Another look at Lost In Translation

(written by lawrence krubner, however indented passages are often quotes). You can contact lawrence at: lawrence@krubner.com, or follow me on Twitter.

I liked this movie and I liked this review:

Returning to the movie, I feared that this relationship, too, might be diminished by time: both the length of time that has passed since the movie’s release and the moment of time in which I watch, weighted with a hyper-vigilant attention to all that can go wrong between older, more powerful men and younger, less powerful women. But Bob’s interest in a woman 20 years his junior strikes me as even more gentle, even less sexually charged, than it once did. Credit is due to Murray’s veteran presence, but credit is due, too, to Coppola’s faith in the specific story she is bent on telling, its details and its ambition.

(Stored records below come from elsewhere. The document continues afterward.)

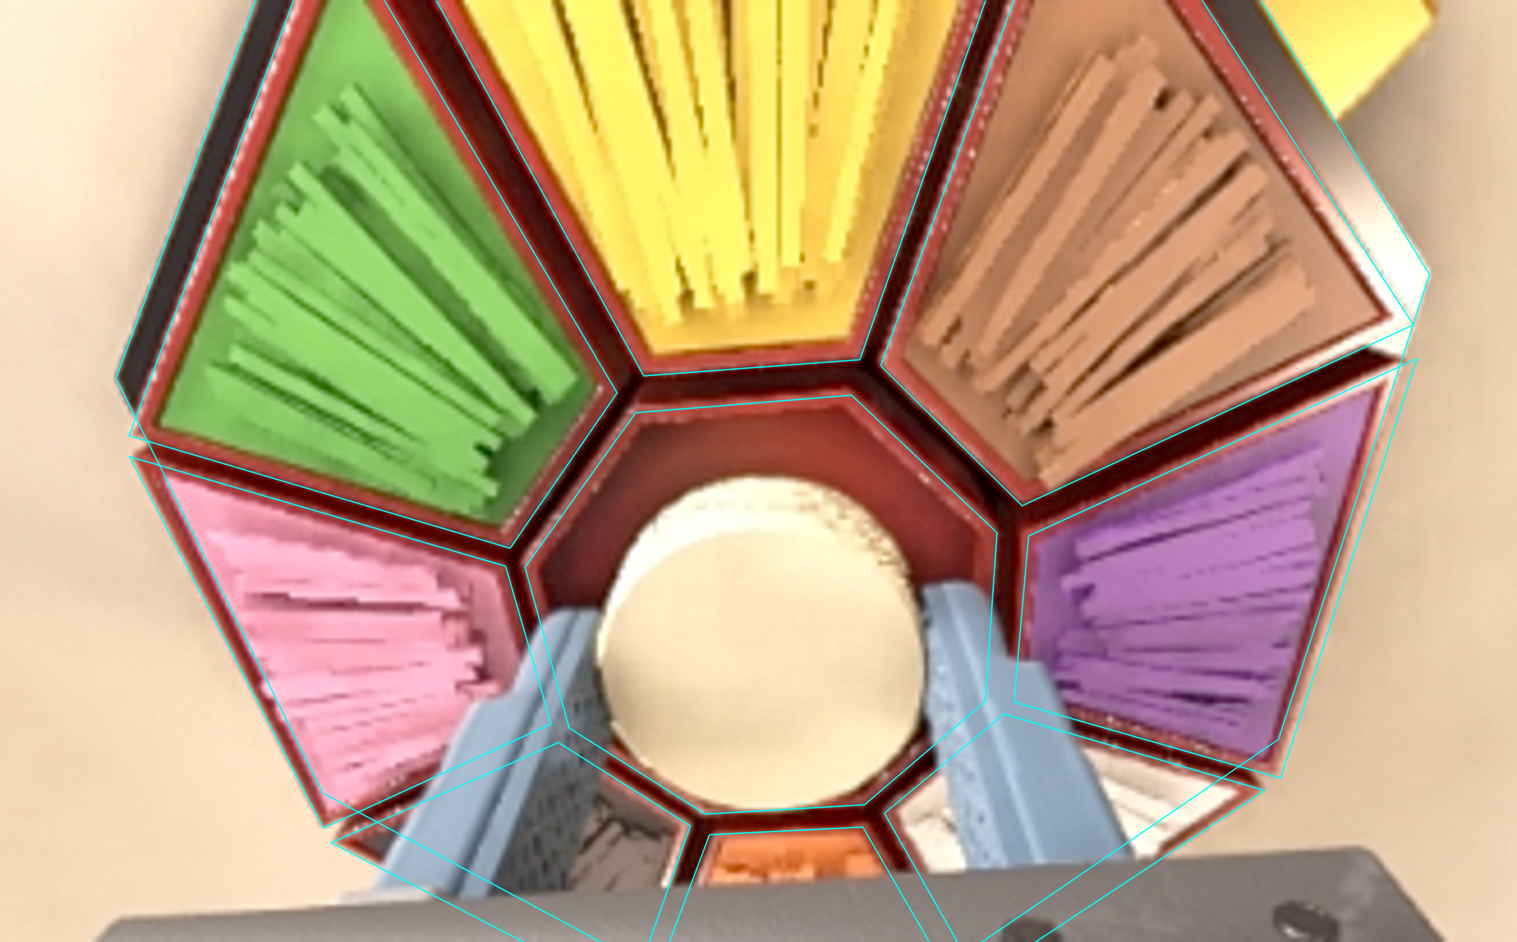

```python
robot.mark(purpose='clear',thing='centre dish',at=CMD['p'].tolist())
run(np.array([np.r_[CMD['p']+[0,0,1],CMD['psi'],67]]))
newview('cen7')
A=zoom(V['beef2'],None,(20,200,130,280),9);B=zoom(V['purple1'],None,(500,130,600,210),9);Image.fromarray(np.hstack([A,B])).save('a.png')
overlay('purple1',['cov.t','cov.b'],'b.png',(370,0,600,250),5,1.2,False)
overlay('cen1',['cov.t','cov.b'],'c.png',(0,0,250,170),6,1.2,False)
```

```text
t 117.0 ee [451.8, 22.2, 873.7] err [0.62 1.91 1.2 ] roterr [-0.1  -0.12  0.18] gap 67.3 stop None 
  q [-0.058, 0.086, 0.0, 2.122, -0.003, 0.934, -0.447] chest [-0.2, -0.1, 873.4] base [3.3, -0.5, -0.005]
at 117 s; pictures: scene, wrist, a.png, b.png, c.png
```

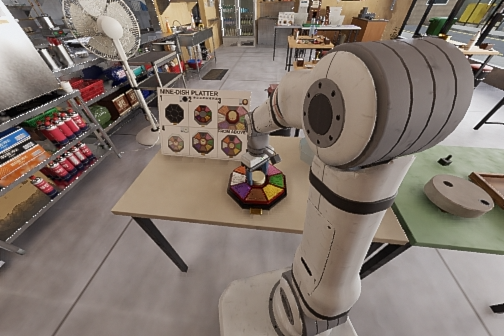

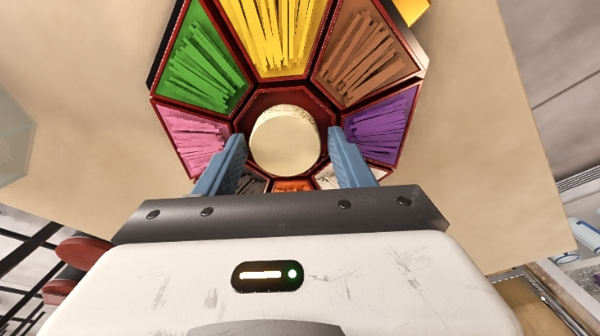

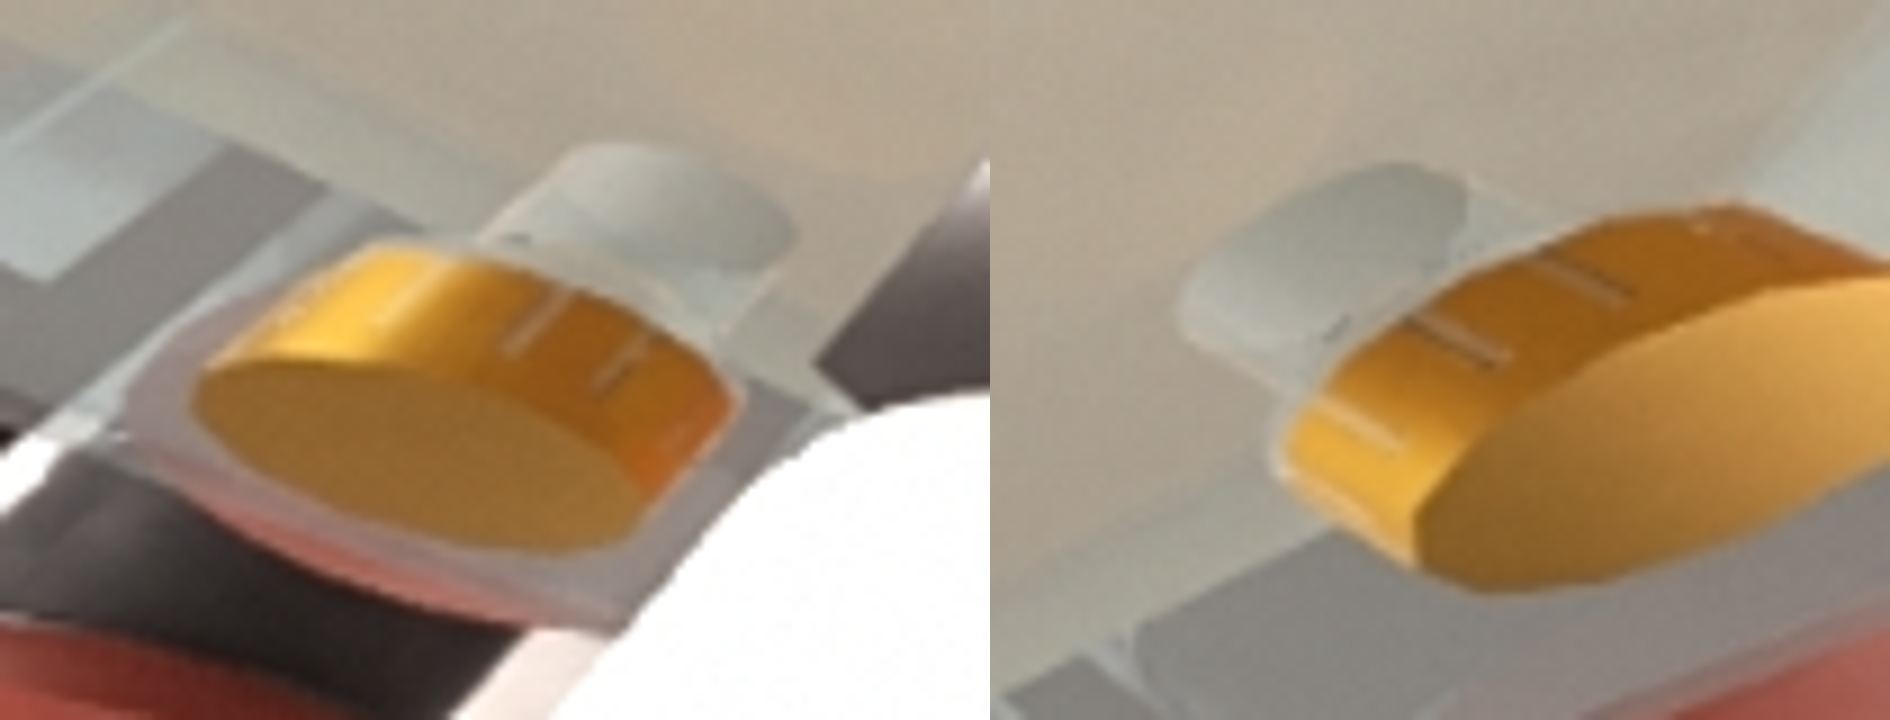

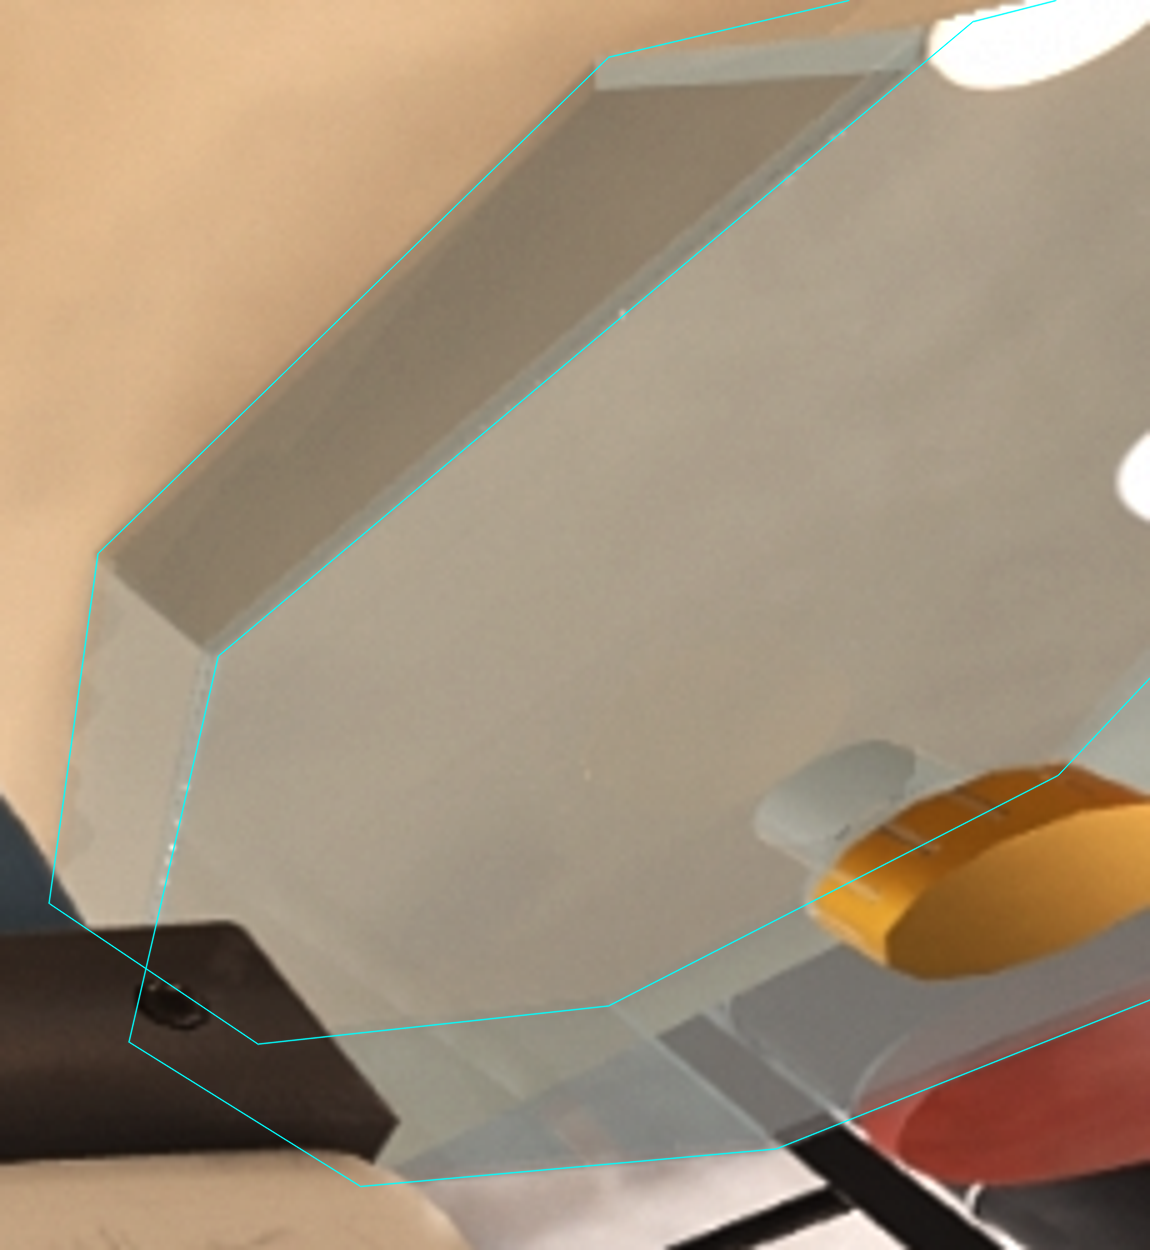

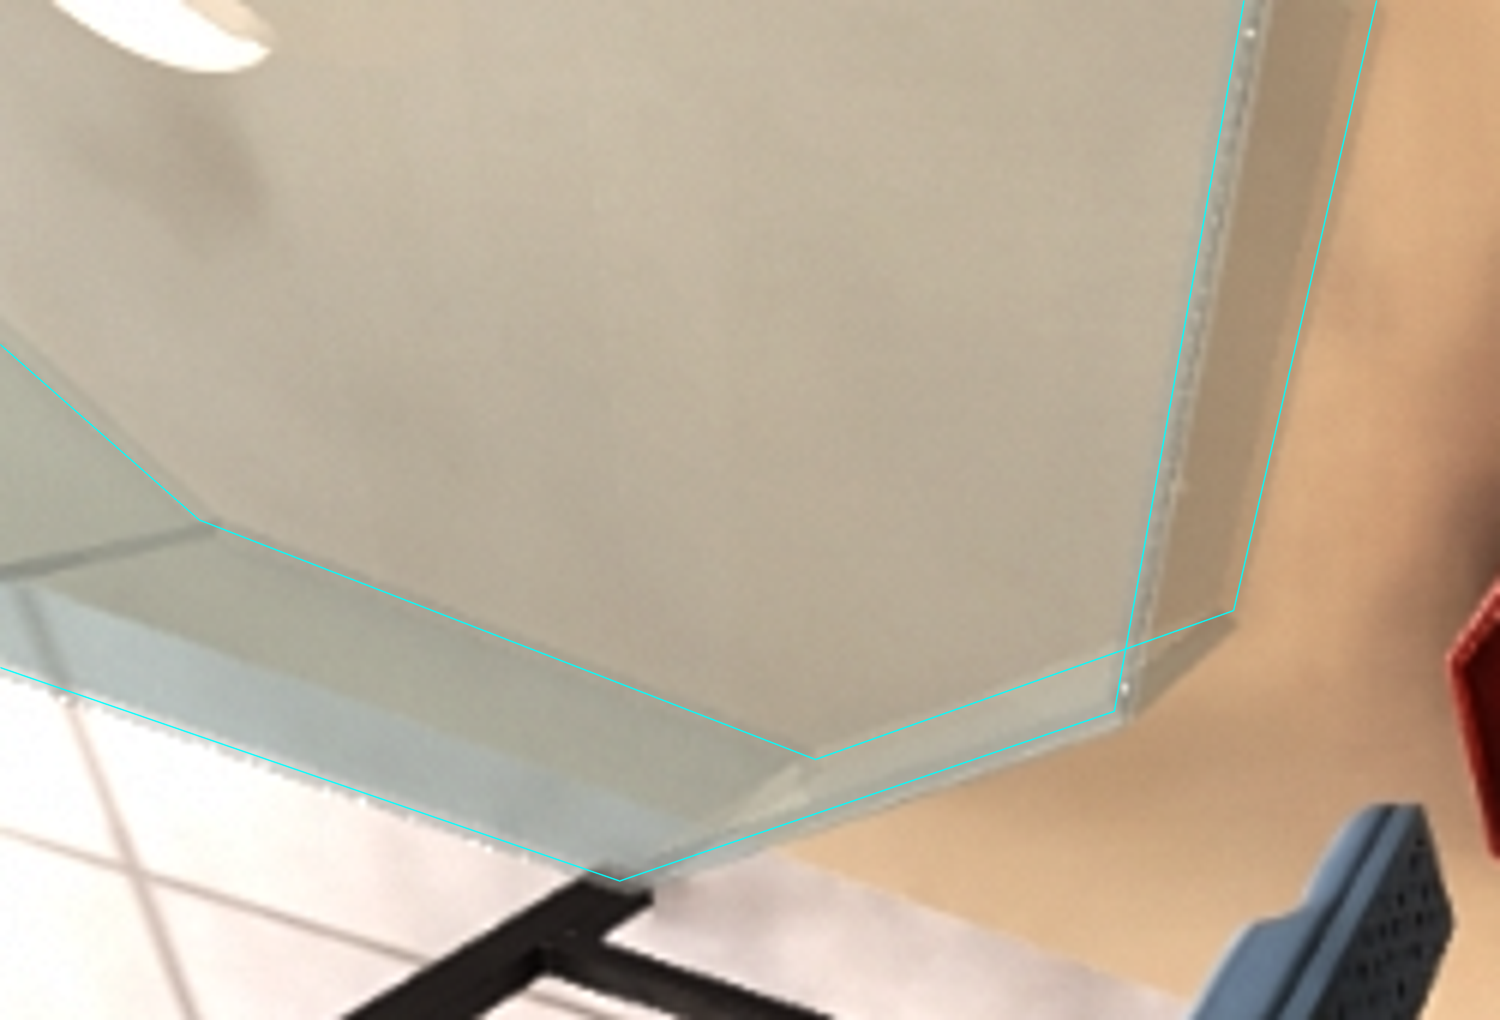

Both Bob and Charlotte are perfectly aware of how it looks, of the dull and ancient narrative that would claim them, of the clichés that would hem them in. So is the film they occupy. “Movies are not about what they’re about,” as Roger Ebert used to say. “They’re about how they’re about them.” Lost in Translation goes about its well-worn plot with a tone neither sinister nor saccharine, trying to convince the viewer of neither the rightness nor the wrongness of its central romance, but simply of its plain, particular existence.

In the course of doing so, the movie makes the admirable argument that qualities like softness and quiet are as deserving of rigorous artistic attention as their more bombastic, violent counterparts: a light kiss can be as meaningful as wall-slamming sex, a smile can convey more than a monologue. Why not be tender when we can? We know how it looks, yes, and yet. Bob tucks Charlotte into bed—she sleeps, at last—and departs for his own; he carries her down a hotel hallway like the child, we are reminded, that he has.

Is this complex? Is it nuanced? Is it the kind of complex, nuanced relationship we are told, by so many straw men, will be banished from our art and our lives in the cleansing flood of the MeToo movement? Art is made of stronger stuff than straw. Good and lasting art is more than capable of locating and excavating just such tenuous relationships; movies are, in fact, a grand arena in which we might examine our uncanny wants, our sudden and inexplicable loves. The relationship between Bob and Charlotte might sound, in summary, like a cheap fantasy—the aging man in search of vitality, the young woman in search of devotion—but summary is the opposite of art in general, of this movie in its unforgettable particulars.